10. Un derivado soluble según la reivindicación 9, en el que el polipéptido de CR1 soluble consiste en los restos 1-196 de CR1 y con una metionina N-terminal, y el derivado comprende un grupo miristoílo y una o más secuencias polipeptídicas seleccionadas de:

DGPKKKKKKSPSKSSGC

GSSKSPSKKKKKKPGDC

CDGPKKKKKKSPSKSSK

SKDGKKKKKKSKTKC

CSAAPSSGFRILLLKV

AAPSVIGPRILLLKVAGC

y

DGPSEILRGDFSSC

(el N-terminal aparece a la izquierda).

11. Un derivado soluble según la reivindicación 9 ó 10, seleccionado de SEQ ID NO:8, 31, 9, 10, 11, 12, 13, 17, 24 y 36.

12. Un derivado soluble de un polipéptido soluble según la reivindicación 1, en el que el polipéptido soluble incluye una cisteína C-terminal.

13. El polipéptido de SEQ ID NO:7, 23, 33, 6 ó 14.

14. Un derivado soluble de un polipéptido soluble según la reivindicación 1, en el que al menos un elemento de unión a membranas con baja afinidad por membranas es un derivado de acilo graso C_{10-20} de un amino(alcano C_{2-6})tiol (opcionalmente C-sustituido).

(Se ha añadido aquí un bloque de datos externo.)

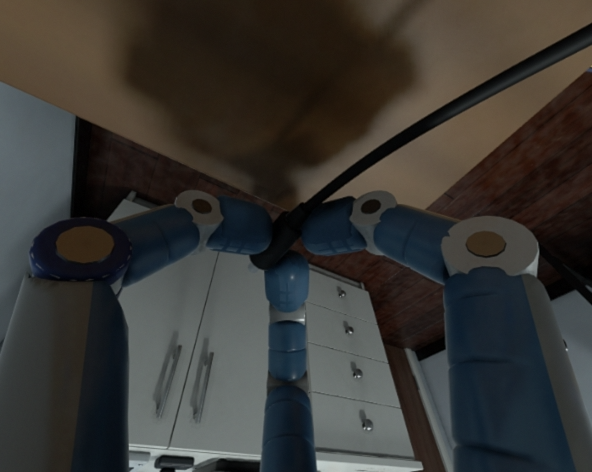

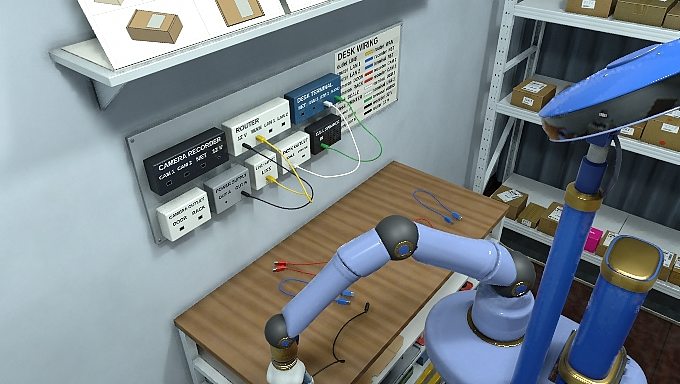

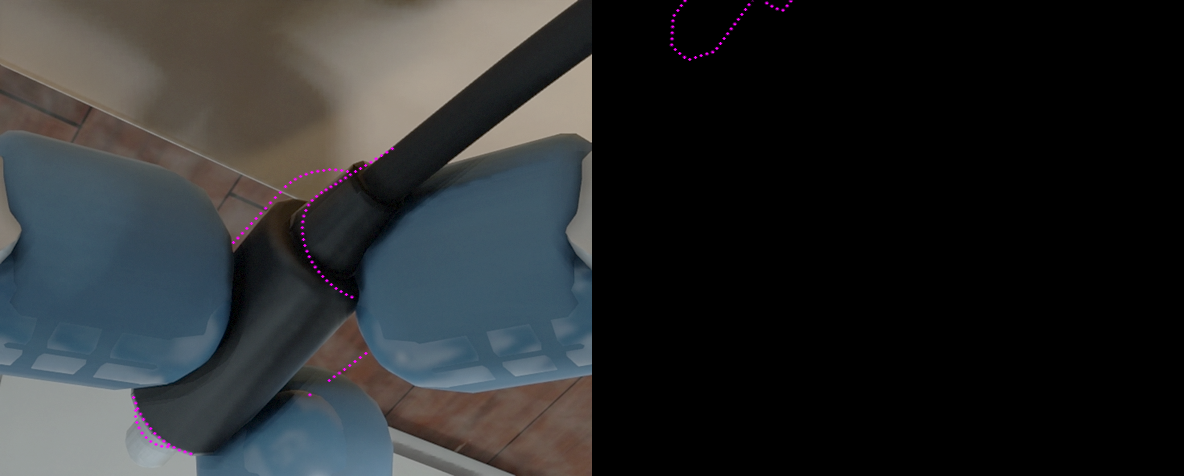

15. Un derivado según la reivindicación 14, que comprende un elemento de unión a membranas seleccionado de N-(2-miristoil)aminoetanotiol y N-miristoil-L-cisteína.

16. Una composición farmacéutica que comprende un derivado según una cualquiera de las reivindicaciones 1 a 12, 14 y 15 en combinación con un vehículo farmacéuticamente aceptable.

17. Un derivado según una cualquiera de las reivindicaciones 1 a 12, 14 y 15, para su uso como medicamento.

18. El uso de un derivado según una cualquiera de las reivindicaciones 1 a 12, 14 y 15, para la preparación de un medicamento para el tratamiento de una enfermedad o un trastorno asociado con la inflamación o con la activación inapropiada del complemento.

19. Una composición farmacéutica para tratar una enfermedad o un trastorno asociado con la inflamación o con la activación inapropiada del complemento, que comprende una cantidad terapéuticamente eficaz de un derivado según una cualquiera de las reivindicaciones 1 a 12, 14 y 15, y un vehículo o excipiente farmacéuticamente aceptable.